The 28 countries include: Afghanistan, Bangladesh, Brunei, Cambodia, Chile, China, Colombia, Fiji, Indonesia, Kazakhstan, Kyrgyzstan, Laos, Malaysia, Maldives, Mongolia, Myanmar, Nepal, Pakistan, the Philippines, Saudi Arabia, Singapore, Solomon Islands, Sri Lanka, Tajikistan, Thailand, Turkmenistan, United Arab Emirates, Uzbekistan, and Vietnam.


Uzbek President Evokes Central and South Asia’s Historic Contributions to Humanity to Spur Its Development Today

Uzbek President Evokes Central and South Asia’s Historic Contributions to Humanity to Spur Its Development Today

July 27, 2021 (EIRNS)—Addressing the July 15th-16th Central and South Asia Regional Connectivity conference in Tashkent, which his government organized, Uzbek President Shavkat Mirziyoyev proposed that this region of almost two billion people conceive of its development today as a return to its role as a historic center of “active dialogue between peoples and civilizations … the crossroads of the Great Silk Road, Central and South Asia.”
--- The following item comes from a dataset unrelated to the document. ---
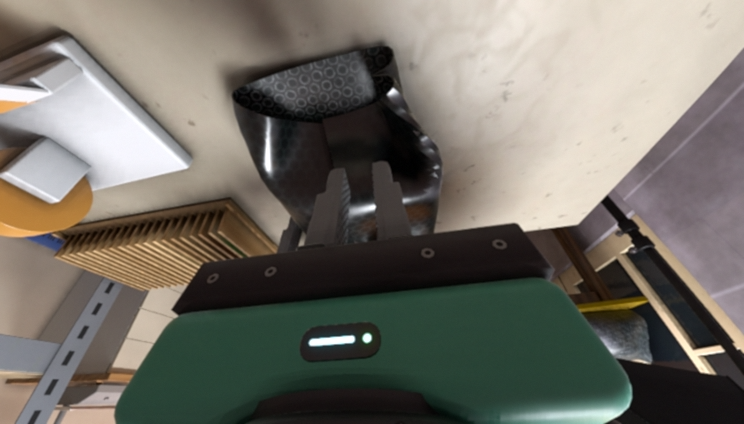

No official translation of the speech into English is available yet, but the machine-translation of it quoted here, while not precise, captures the spirit of his call. He invoked names that every schoolchild on the globe should be familiar with some day.
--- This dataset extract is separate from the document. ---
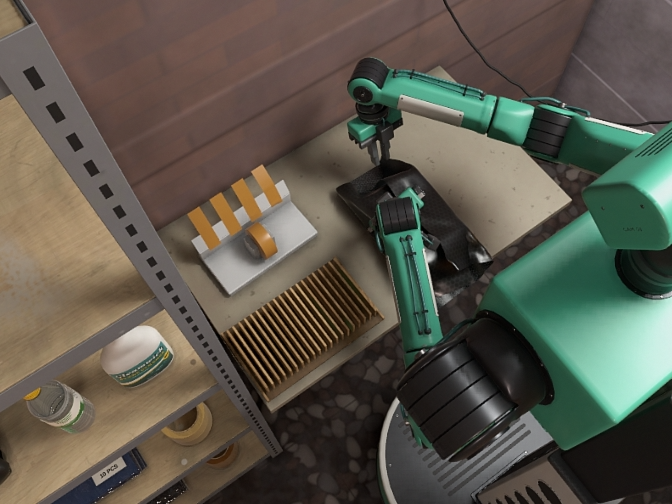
Miziyoyev spoke of the great civilizations which arose in this region, going back as early as the third and second millennia BC, which “have left a deep mark on human history.” He reminded his audience, that “thanks to the spread of Islam, Buddhism, Hinduism and the unique traditions of different peoples in Central and South Asia, a great ethnocultural commonality has been established, and a rich and colorful culture of the East has been formed.”

The resulting strong ties between our peoples “ensured rapid intellectual and enlightenment growth… which brought to the world many more mature scholars and thinkers, such as Charaka and Sushruta, Brahmagupta and Al-Khwarizmi, Al-Farghani and Al-Farabi, Al-Beruni, Ibn Sina. They marked the development of human science and philosophical thought centuries ago,” he said. He then named some of the region’s outstanding representatives of literature who “with their immortal works … have made a great contribution to the development of the principles of peace, freedom and humanity, the ideas of friendship and mutual trust among the peoples of the world.”
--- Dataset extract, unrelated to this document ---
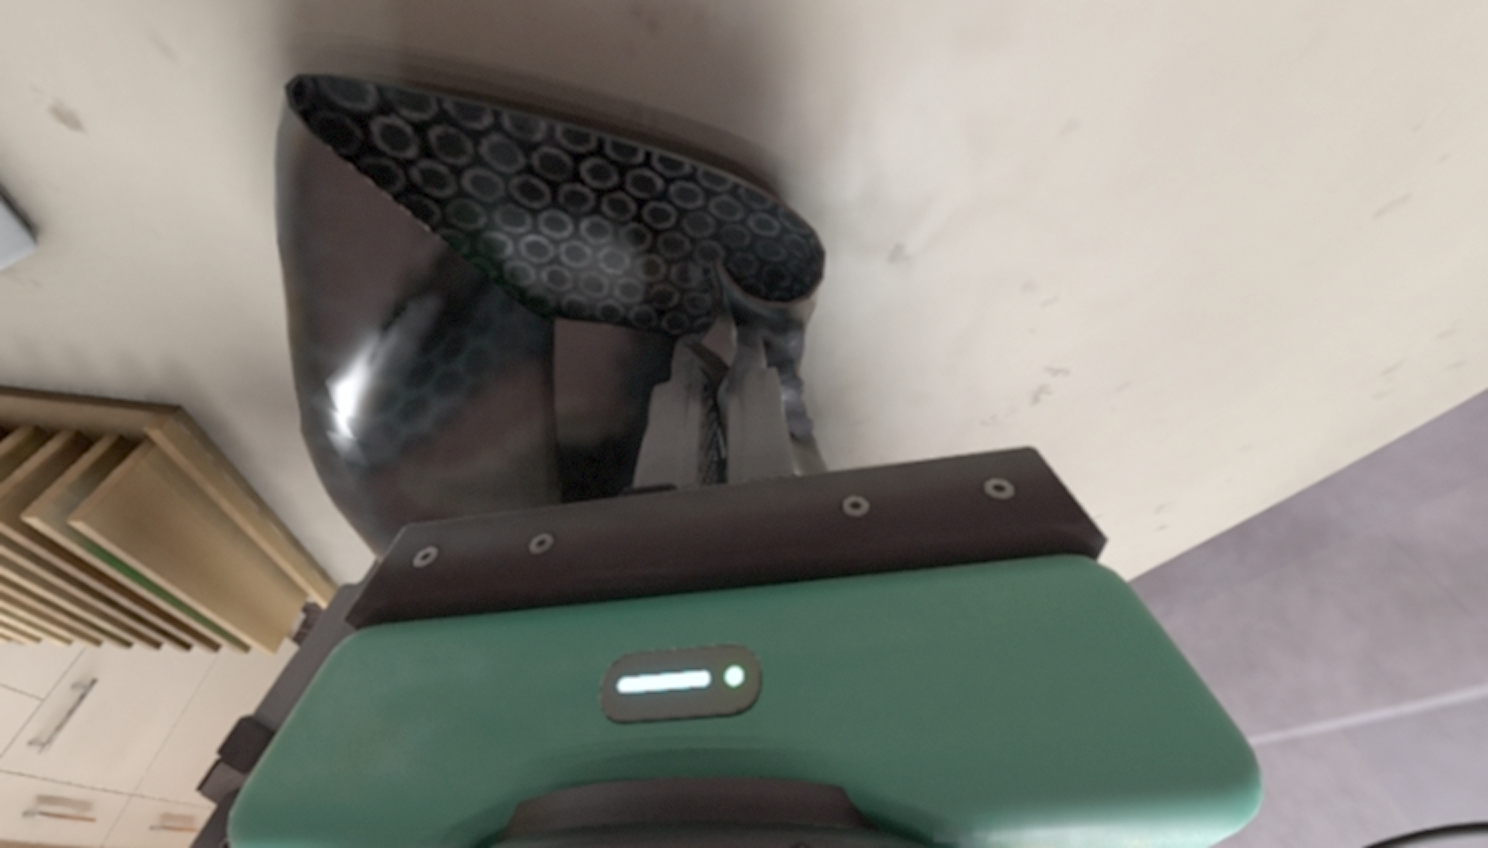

“Unfortunately,” he added, “due to the historical situation, in the nineteenth century, the relations between the two neighboring regions were severed,” creating barriers between Central and South Asia. The end of that era of cooperation and mutual understanding is responsible for “the current lack of effective cross-border routes, poor development of trade and economic relations, as well as the underutilization of cultural and humanitarian relations.”

“It is time to harmonize the existing intellectual potential and our joint efforts, given the great historical, scientific, cultural and educational heritage of our peoples and the ability of our economies to complement each other,” he urged. “We are convinced that interdependence, cooperation, dialogue and, most importantly, the consistent and sustainable development of trust, will become a driving force for increasing the living standards and prosperity of the people of our regions.”

It was within that context, then, that he proposed specific ideas for regional cooperation, centered on logistics infrastructure and rail lines, and within that, aiding Afghanistan to find peace at this “important turning point in its recent history.”